Here are a few warning signs that your business health may be suffering:

1.  Rapidly rising fixed expenses.

If we have fixed cost growing at the same rate of sales we are putting our company at significant risk if we have a downturn in sales.  It may be necessary to add costs to keep up with rapid sales growth, however, it is important to analyze what expenses are fixed versus variable.

For example, you may need some help answering the phones because things have been so crazy.  Before you go and hire a full-time receptionist you may want to get a temp or hire a service.

You may be thinking that you can hire someone directly for a lower cost, but you won’t feel that way if they are sitting at your office playing solitaire when the phones stop ringing.

It is much better to keep expenses variable until you have a consistent trend of higher sales to support an added fixed cost.

2.  Lack of consistent policies and procedures.

I know, I hate policies too!  But they are necessary.  If we grow too fast without any policies and procedures established we will soon hit a ceiling on our growth or actually implode.

The problem is that your business isn’t scaleable without consistent ways to handle things in the business.  If we aren’t consistent about how we handle complaints, manage sick leave, update our databases, or any of the other millions of little things that we do each day, then we end up with upset people, poor decisions, expensive and inefficient processes.  And even worse, we have to come and ask you, the owner, about everything we do.  Soon we can’t do anything without checking with you first.  You are now twice as busy and don’t even remember how you answered us the last time we asked.

You are now the bottleneck to our growth.

3.  Disengaged employees.

This one you may feel more than any of the others.  But usually we tend to just blame the employee, rather than try to understand why they became disengaged to begin with.  Usually, there is a core issue that causes it and is the real risk to our business health.

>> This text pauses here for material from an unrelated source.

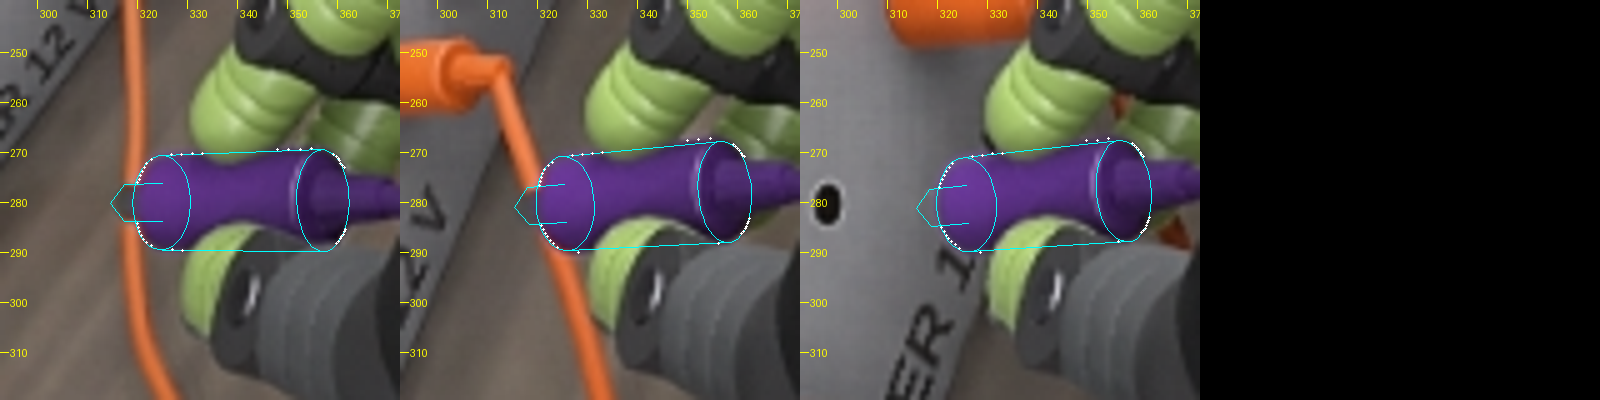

It may be a bad attitude of one manager that is poisoning the group.

It might be too much work with little reward or appreciation.

It may be confusion and chaos because we don’t have policies and procedures and the employees always have to wait on you to do anything.

Disengaged employees are the warning sign, not the sickness!

4.  Minimal repeat business.

If we are growing because we are acquiring new business that is great.  It can also mask a quality problem in our products or services.  We need to also look at repeat business.  Are customers satisfied and coming back again?  Are they referring you to new business.

Many businesses track things like same store sales increases customer sales versus prior year.

Increasing sales are good!  Increased sales from current clients and repeat sales are a sign of business health.

5.  An unhealthy balance sheet.

Balance sheets are the ignored financial statement of most small business owners.  We are usually much more interested in the profit and loss statement.  However, many warning signs of our business health can be hidden on the balance sheet.

  • Poor aging of accounts receivable.  We are selling stuff but not getting paid!
  • Prepaid expense accounts not reconciled.  Expenses not showing up on the p & l statement mis-stating our actual expense structure.
  • Accounts payable being significantly higher than cash accounts.

These are just a few indicators on our balance sheet that may be warning signs to poor financial health.

Learn about your balance sheet if you don’t have a good understanding of it.  It is important and can provide significant information to the true financial health of your business.

These are several areas that I evaluate when I am helping clients with their businesses.  How about you?  Are you aware of the warning signs?  This may be a nice check list to go back and evaluate a few key indicators of the health of your business!

Reader Interactions

Comments

  1. Steve Marr says

    My experience has been Pareto’s 80/20 law applies. Around 20% of activity is largely responsible for growth and success. The key is to understand, embrace and then focus on the right 20%. In addition, 20% of our mistakes will generate 80% of our problems. When we understand and fix these issues we make excellent progress.

  2. uninstall google plus android says

    An impressive share! I have just forwarded this onto a co-worker who was conducting a little research on this.
    And he actually bought me breakfast because I found
    it for him… lol. So allow me to reword this…. Thanks for the meal!!
    But yeah, thanks for spending the time to discuss this issue here on your blog.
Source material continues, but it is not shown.